Прикольно то, что май во Вьетнаме — самое жаркое время года, и температура в тени зашкаливает серьезно за сорок. Так что бедным «челнокам» таскаться по рынкам с огромными баулами было очень тяжело. А проводили они там практически все время, приезжая в отель лишь для принятия пищи. Кстати, пища оказалась вполне здоровой: овощные супчики, морская живность, что-то вроде курицы и разные фрукты. Последние стоили крайне дешево, впрочем, как и почти все остальное. На доллар можно было приобрести штук пять ананасов. Если платить не хотелось, отойди от пляжа на сотню метров, туда, где начинались джунгли, — и вот они, халявные плоды… Кстати, загорать и купаться нормальным образом в такую погоду оказалось невозможно. Представьте себе океанскую воду, нагретую градусов до сорока, и подумайте, хотелось бы вам в ней плескаться… Поэтому все сидели под специальными здоровенными зонтиками в шезлонгах или лежали под ними на песке. Торговцы это делали только в выходной, а мы с Алексеичем — по мере желания. Даже на мелководье купаться было не очень приятно.

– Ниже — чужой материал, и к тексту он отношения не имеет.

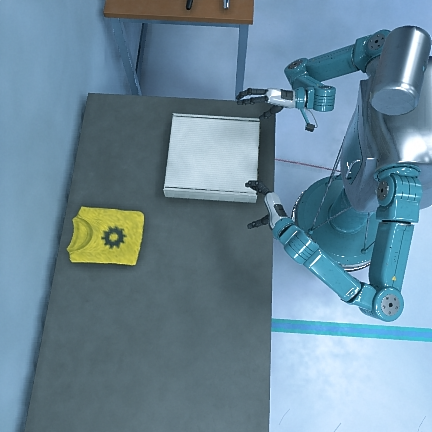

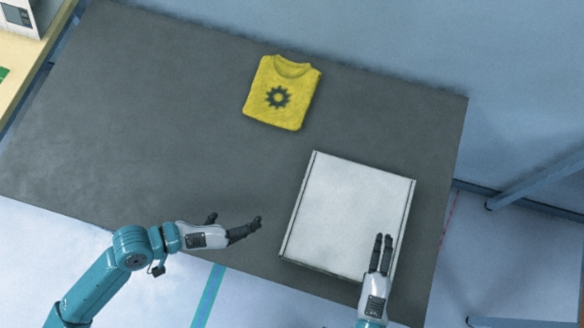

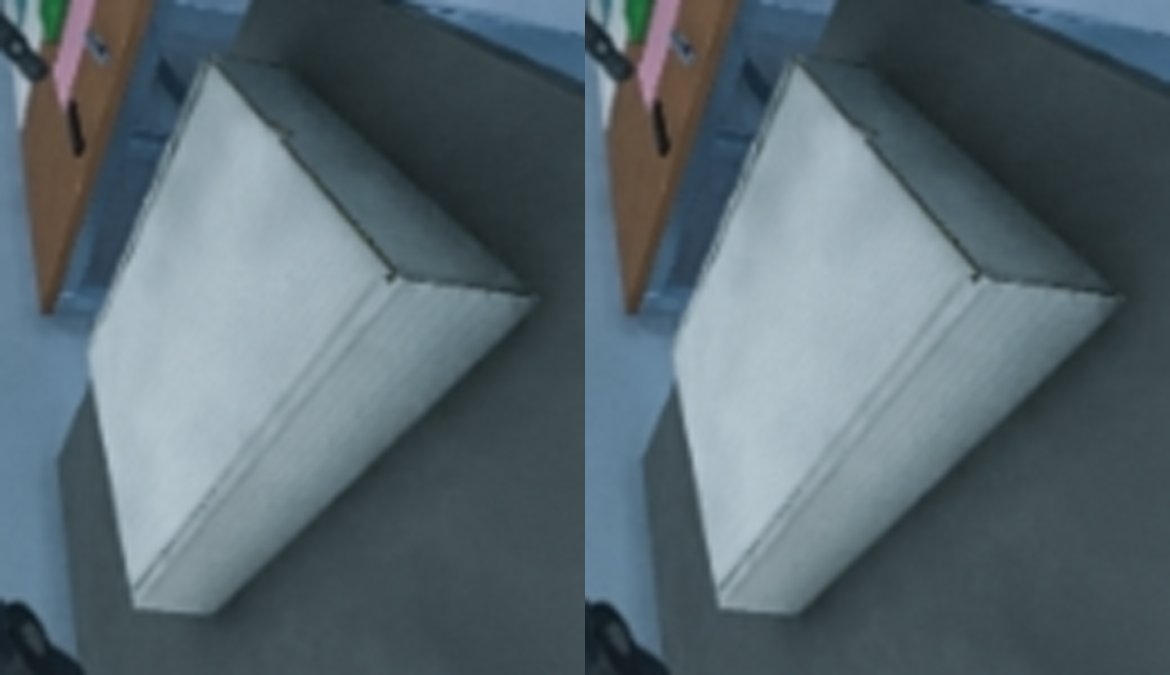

Я-то хоть пытался какое-то время проводить в воде, а Алексеич сидел себе в шезлонге (тогда он в него еще помещался), попивал холодный напиток «7 Up», о котором россияне в то время и не слышали, время от времени плескал на себя из стоявшего рядом тазика, наполненного водой со льдом, — вот и все удовольствие. Еще можно было подозвать вьетнамца с лотком, на котором (тоже во льду) шевелилась разная морская живность, указать на понравившийся тебе моллюск или ракообразное и минут через десять получить его в только что изжаренном виде. Любопытно, что все банки с напитками были, судя по маркировке, изготовлены в Сингапуре, причем на каком-то древнем заводе, поскольку при дергании за колечко вместе с ним отрывался и треугольничек с острыми краями. Поэтому на пляже всегда приходилось смотреть под ноги, чтобы не наступить на такую железку и не порезаться. В Штатах, если мне не изменяет память, банки с «неотрываемой» крышечкой появились где-то в середине шестидесятых.
Кстати, со льдом у вьетнамцев никогда проблем не было. Даже в деревушках по пути следования автобуса находились какие-нибудь точки общепита, в которых стояли древние генераторы для производства льда. Вьетнамцы замораживали огромные «шпалы», весом килограммов по пятьдесят, от которых специальной пикой, вроде той, которую использовала Шарон Стоун в «Основном инстинкте», откалывали куски нужного объема. В городах генераторы стояли повсюду, в любом продовольственном магазине, кафе и даже уличных киосках. Некоторые были французские, времен Второй мировой войны, другие — американские, а наиболее «свежие» — японские. Япония вообще, пользуясь своей географической близостью, проводила во Вьетнаме активную экспансию. Например, многочисленные мопеды, которыми пользовалось местное население, носили название «Хонда», несмотря на то, что на них зачастую было написано «Ямаха» или «Кавасаки». Спрашиваешь, например, вьетнамца, разъезжающего на «Ямахе», как его транспорт называется, а он тебе и говорит: «Хонда». Прямо как у Козьмы Пруткова: «Если на клетке слона написано „буйвол», не верь глазам своим». Даже на обочинах дорог, где продавали канистры, канистрочки и банки с бензином, у каждой «точки» висел от руки написанный плакат «Хонда». Это слово так же прочно вошло в жизнь вьетнамцев как определение мопеда, как у нас «ксерокс» — как определение копировального аппарата, а у чехов «рифлы» — как определение джинсов.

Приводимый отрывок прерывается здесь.